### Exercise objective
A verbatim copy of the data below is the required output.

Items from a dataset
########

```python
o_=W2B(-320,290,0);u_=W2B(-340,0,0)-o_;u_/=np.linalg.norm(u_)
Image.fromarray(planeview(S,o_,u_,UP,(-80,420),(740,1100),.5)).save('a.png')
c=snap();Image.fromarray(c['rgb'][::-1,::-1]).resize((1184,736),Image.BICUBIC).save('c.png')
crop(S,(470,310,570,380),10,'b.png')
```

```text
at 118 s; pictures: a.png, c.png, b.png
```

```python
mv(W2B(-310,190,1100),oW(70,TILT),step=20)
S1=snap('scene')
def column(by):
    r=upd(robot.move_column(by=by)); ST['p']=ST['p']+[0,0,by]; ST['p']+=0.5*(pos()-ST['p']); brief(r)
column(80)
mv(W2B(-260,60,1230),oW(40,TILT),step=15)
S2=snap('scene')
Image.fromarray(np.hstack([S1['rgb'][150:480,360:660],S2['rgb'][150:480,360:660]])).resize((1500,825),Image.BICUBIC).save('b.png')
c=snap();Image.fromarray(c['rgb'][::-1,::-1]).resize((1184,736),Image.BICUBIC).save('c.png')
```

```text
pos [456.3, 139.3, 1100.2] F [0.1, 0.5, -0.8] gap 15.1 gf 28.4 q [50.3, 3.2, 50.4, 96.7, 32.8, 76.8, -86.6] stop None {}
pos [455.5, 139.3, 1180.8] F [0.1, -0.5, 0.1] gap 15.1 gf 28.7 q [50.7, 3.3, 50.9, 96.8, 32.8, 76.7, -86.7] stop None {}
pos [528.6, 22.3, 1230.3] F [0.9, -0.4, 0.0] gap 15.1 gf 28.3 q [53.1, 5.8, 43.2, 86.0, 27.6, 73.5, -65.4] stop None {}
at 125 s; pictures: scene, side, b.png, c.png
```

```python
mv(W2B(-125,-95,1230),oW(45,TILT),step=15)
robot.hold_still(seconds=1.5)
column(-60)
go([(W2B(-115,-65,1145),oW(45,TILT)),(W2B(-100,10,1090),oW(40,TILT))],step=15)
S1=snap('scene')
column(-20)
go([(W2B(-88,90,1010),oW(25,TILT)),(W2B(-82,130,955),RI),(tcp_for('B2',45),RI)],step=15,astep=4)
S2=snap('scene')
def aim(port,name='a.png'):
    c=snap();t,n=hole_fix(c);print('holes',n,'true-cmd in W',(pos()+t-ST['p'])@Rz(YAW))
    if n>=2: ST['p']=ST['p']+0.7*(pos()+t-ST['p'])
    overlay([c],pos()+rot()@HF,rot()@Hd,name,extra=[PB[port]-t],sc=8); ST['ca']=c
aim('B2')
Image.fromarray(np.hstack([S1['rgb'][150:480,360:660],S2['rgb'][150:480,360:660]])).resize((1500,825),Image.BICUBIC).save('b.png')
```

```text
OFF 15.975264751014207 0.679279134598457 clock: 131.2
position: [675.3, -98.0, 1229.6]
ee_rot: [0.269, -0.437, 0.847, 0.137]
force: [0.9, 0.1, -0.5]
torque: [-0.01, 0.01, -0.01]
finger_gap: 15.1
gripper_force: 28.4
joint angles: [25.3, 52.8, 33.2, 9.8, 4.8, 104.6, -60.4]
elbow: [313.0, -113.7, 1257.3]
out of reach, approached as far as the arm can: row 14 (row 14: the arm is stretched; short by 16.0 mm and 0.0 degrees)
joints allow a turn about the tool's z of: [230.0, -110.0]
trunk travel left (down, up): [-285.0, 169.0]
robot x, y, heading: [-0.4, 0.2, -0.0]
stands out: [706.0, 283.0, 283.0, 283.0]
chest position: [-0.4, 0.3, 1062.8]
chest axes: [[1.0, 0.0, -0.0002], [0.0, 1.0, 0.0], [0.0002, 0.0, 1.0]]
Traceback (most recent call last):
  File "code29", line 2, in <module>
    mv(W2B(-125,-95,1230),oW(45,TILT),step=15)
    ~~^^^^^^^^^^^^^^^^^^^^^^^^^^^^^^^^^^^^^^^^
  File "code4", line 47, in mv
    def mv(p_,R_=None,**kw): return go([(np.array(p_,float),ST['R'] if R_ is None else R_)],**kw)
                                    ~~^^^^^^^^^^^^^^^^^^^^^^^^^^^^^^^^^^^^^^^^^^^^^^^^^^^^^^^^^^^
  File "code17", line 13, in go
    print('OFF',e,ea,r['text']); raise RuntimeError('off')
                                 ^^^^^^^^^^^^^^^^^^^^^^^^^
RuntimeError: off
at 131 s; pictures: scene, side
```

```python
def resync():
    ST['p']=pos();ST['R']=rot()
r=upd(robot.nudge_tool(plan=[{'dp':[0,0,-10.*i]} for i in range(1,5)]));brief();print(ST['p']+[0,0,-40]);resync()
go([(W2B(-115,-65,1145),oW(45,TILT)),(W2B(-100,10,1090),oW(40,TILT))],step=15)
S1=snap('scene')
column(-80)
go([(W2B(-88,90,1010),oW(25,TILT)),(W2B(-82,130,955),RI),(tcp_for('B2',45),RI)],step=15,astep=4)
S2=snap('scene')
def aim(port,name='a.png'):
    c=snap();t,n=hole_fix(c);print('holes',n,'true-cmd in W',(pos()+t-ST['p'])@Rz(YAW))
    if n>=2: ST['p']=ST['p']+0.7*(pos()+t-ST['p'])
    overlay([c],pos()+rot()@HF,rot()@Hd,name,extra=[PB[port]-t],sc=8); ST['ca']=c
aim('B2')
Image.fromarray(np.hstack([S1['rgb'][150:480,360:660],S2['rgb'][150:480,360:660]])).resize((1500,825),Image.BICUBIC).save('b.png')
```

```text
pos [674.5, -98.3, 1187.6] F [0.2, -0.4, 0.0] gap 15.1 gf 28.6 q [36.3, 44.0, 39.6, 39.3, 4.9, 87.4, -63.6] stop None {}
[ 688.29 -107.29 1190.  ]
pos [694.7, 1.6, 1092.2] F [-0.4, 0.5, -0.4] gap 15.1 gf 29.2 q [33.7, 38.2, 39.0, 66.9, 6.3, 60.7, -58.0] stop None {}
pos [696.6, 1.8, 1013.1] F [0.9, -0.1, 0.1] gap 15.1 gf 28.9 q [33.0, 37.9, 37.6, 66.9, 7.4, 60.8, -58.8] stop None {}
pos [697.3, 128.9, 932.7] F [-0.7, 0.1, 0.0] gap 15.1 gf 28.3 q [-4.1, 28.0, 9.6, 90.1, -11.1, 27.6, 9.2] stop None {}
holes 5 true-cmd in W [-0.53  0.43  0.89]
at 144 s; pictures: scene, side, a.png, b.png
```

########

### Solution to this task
```python
o_=W2B(-320,290,0);u_=W2B(-340,0,0)-o_;u_/=np.linalg.norm(u_)
Image.fromarray(planeview(S,o_,u_,UP,(-80,420),(740,1100),.5)).save('a.png')
c=snap();Image.fromarray(c['rgb'][::-1,::-1]).resize((1184,736),Image.BICUBIC).save('c.png')
crop(S,(470,310,570,380),10,'b.png')
```

```text
at 118 s; pictures: a.png, c.png, b.png
```

```python
mv(W2B(-310,190,1100),oW(70,TILT),step=20)
S1=snap('scene')
def column(by):
    r=upd(robot.move_column(by=by)); ST['p']=ST['p']+[0,0,by]; ST['p']+=0.5*(pos()-ST['p']); brief(r)
column(80)
mv(W2B(-260,60,1230),oW(40,TILT),step=15)
S2=snap('scene')
Image.fromarray(np.hstack([S1['rgb'][150:480,360:660],S2['rgb'][150:480,360:660]])).resize((1500,825),Image.BICUBIC).save('b.png')
c=snap();Image.fromarray(c['rgb'][::-1,::-1]).resize((1184,736),Image.BICUBIC).save('c.png')
```

```text
pos [456.3, 139.3, 1100.2] F [0.1, 0.5, -0.8] gap 15.1 gf 28.4 q [50.3, 3.2, 50.4, 96.7, 32.8, 76.8, -86.6] stop None {}
pos [455.5, 139.3, 1180.8] F [0.1, -0.5, 0.1] gap 15.1 gf 28.7 q [50.7, 3.3, 50.9, 96.8, 32.8, 76.7, -86.7] stop None {}
pos [528.6, 22.3, 1230.3] F [0.9, -0.4, 0.0] gap 15.1 gf 28.3 q [53.1, 5.8, 43.2, 86.0, 27.6, 73.5, -65.4] stop None {}
at 125 s; pictures: scene, side, b.png, c.png
```

```python
mv(W2B(-125,-95,1230),oW(45,TILT),step=15)
robot.hold_still(seconds=1.5)
column(-60)
go([(W2B(-115,-65,1145),oW(45,TILT)),(W2B(-100,10,1090),oW(40,TILT))],step=15)
S1=snap('scene')
column(-20)
go([(W2B(-88,90,1010),oW(25,TILT)),(W2B(-82,130,955),RI),(tcp_for('B2',45),RI)],step=15,astep=4)
S2=snap('scene')
def aim(port,name='a.png'):
    c=snap();t,n=hole_fix(c);print('holes',n,'true-cmd in W',(pos()+t-ST['p'])@Rz(YAW))
    if n>=2: ST['p']=ST['p']+0.7*(pos()+t-ST['p'])
    overlay([c],pos()+rot()@HF,rot()@Hd,name,extra=[PB[port]-t],sc=8); ST['ca']=c
aim('B2')
Image.fromarray(np.hstack([S1['rgb'][150:480,360:660],S2['rgb'][150:480,360:660]])).resize((1500,825),Image.BICUBIC).save('b.png')
```

```text
OFF 15.975264751014207 0.679279134598457 clock: 131.2
position: [675.3, -98.0, 1229.6]
ee_rot: [0.269, -0.437, 0.847, 0.137]
force: [0.9, 0.1, -0.5]
torque: [-0.01, 0.01, -0.01]
finger_gap: 15.1
gripper_force: 28.4
joint angles: [25.3, 52.8, 33.2, 9.8, 4.8, 104.6, -60.4]
elbow: [313.0, -113.7, 1257.3]
out of reach, approached as far as the arm can: row 14 (row 14: the arm is stretched; short by 16.0 mm and 0.0 degrees)
joints allow a turn about the tool's z of: [230.0, -110.0]
trunk travel left (down, up): [-285.0, 169.0]
robot x, y, heading: [-0.4, 0.2, -0.0]
stands out: [706.0, 283.0, 283.0, 283.0]
chest position: [-0.4, 0.3, 1062.8]
chest axes: [[1.0, 0.0, -0.0002], [0.0, 1.0, 0.0], [0.0002, 0.0, 1.0]]
Traceback (most recent call last):
  File "code29", line 2, in <module>
    mv(W2B(-125,-95,1230),oW(45,TILT),step=15)
    ~~^^^^^^^^^^^^^^^^^^^^^^^^^^^^^^^^^^^^^^^^
  File "code4", line 47, in mv
    def mv(p_,R_=None,**kw): return go([(np.array(p_,float),ST['R'] if R_ is None else R_)],**kw)
                                    ~~^^^^^^^^^^^^^^^^^^^^^^^^^^^^^^^^^^^^^^^^^^^^^^^^^^^^^^^^^^^
  File "code17", line 13, in go
    print('OFF',e,ea,r['text']); raise RuntimeError('off')
                                 ^^^^^^^^^^^^^^^^^^^^^^^^^
RuntimeError: off
at 131 s; pictures: scene, side
```

```python
def resync():
    ST['p']=pos();ST['R']=rot()
r=upd(robot.nudge_tool(plan=[{'dp':[0,0,-10.*i]} for i in range(1,5)]));brief();print(ST['p']+[0,0,-40]);resync()
go([(W2B(-115,-65,1145),oW(45,TILT)),(W2B(-100,10,1090),oW(40,TILT))],step=15)
S1=snap('scene')
column(-80)
go([(W2B(-88,90,1010),oW(25,TILT)),(W2B(-82,130,955),RI),(tcp_for('B2',45),RI)],step=15,astep=4)
S2=snap('scene')
def aim(port,name='a.png'):
    c=snap();t,n=hole_fix(c);print('holes',n,'true-cmd in W',(pos()+t-ST['p'])@Rz(YAW))
    if n>=2: ST['p']=ST['p']+0.7*(pos()+t-ST['p'])
    overlay([c],pos()+rot()@HF,rot()@Hd,name,extra=[PB[port]-t],sc=8); ST['ca']=c
aim('B2')
Image.fromarray(np.hstack([S1['rgb'][150:480,360:660],S2['rgb'][150:480,360:660]])).resize((1500,825),Image.BICUBIC).save('b.png')
```

```text
pos [674.5, -98.3, 1187.6] F [0.2, -0.4, 0.0] gap 15.1 gf 28.6 q [36.3, 44.0, 39.6, 39.3, 4.9, 87.4, -63.6] stop None {}
[ 688.29 -107.29 1190.  ]
pos [694.7, 1.6, 1092.2] F [-0.4, 0.5, -0.4] gap 15.1 gf 29.2 q [33.7, 38.2, 39.0, 66.9, 6.3, 60.7, -58.0] stop None {}
pos [696.6, 1.8, 1013.1] F [0.9, -0.1, 0.1] gap 15.1 gf 28.9 q [33.0, 37.9, 37.6, 66.9, 7.4, 60.8, -58.8] stop None {}
pos [697.3, 128.9, 932.7] F [-0.7, 0.1, 0.0] gap 15.1 gf 28.3 q [-4.1, 28.0, 9.6, 90.1, -11.1, 27.6, 9.2] stop None {}
holes 5 true-cmd in W [-0.53  0.43  0.89]
at 144 s; pictures: scene, side, a.png, b.png
```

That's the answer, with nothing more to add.